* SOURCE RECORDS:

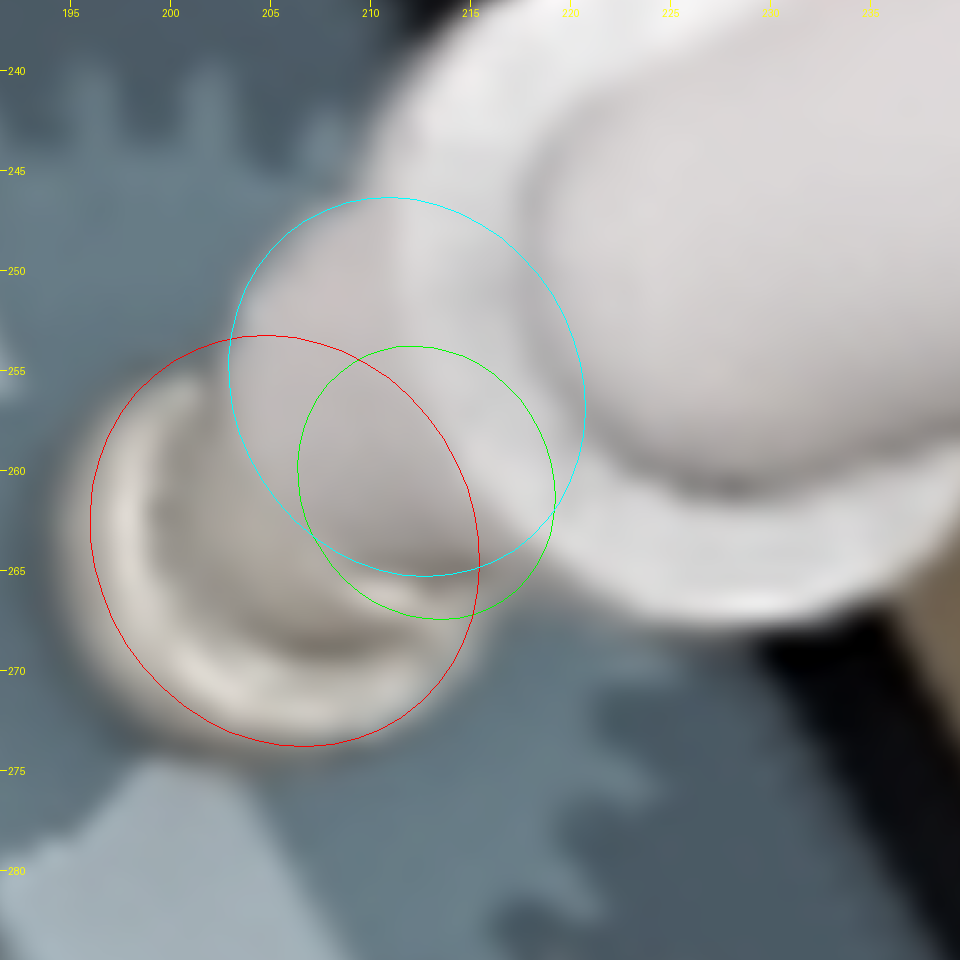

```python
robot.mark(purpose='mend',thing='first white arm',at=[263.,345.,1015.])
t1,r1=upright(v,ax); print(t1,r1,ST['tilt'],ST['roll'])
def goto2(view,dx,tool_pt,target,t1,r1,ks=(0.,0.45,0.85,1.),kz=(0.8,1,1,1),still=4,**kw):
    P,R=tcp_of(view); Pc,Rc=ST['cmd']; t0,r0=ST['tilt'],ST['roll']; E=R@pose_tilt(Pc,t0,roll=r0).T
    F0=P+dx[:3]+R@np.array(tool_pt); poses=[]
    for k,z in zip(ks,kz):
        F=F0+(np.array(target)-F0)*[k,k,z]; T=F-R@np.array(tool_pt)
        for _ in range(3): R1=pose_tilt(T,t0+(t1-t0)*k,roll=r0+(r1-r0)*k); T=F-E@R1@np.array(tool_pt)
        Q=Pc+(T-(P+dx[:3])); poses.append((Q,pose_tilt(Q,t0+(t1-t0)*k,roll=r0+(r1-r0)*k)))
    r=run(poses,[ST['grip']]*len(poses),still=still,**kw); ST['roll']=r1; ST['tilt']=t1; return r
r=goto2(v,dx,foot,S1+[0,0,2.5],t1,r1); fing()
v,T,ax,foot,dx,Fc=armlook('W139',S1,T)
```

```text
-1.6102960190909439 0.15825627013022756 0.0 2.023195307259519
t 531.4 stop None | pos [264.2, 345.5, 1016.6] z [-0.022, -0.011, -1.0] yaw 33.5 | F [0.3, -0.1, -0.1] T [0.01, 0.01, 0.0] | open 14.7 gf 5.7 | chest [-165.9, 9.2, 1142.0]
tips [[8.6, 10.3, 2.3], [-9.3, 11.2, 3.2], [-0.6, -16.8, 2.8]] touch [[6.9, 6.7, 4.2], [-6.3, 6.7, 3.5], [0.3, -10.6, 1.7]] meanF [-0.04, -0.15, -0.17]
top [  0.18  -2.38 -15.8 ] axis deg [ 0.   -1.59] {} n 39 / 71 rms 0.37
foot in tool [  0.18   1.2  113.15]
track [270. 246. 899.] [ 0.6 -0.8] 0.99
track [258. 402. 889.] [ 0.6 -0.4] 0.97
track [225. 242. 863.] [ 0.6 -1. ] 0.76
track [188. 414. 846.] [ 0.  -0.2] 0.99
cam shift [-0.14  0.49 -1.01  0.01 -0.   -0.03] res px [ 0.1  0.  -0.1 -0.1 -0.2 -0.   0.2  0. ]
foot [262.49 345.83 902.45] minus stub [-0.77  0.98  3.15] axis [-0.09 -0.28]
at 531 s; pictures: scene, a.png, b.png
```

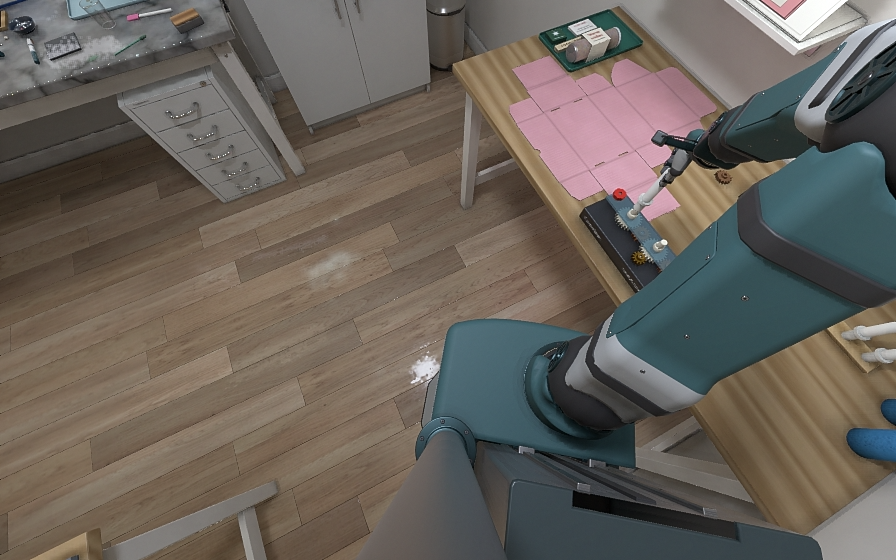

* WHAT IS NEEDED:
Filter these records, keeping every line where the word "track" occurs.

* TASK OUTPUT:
track [270. 246. 899.] [ 0.6 -0.8] 0.99
track [258. 402. 889.] [ 0.6 -0.4] 0.97
track [225. 242. 863.] [ 0.6 -1. ] 0.76
track [188. 414. 846.] [ 0.  -0.2] 0.99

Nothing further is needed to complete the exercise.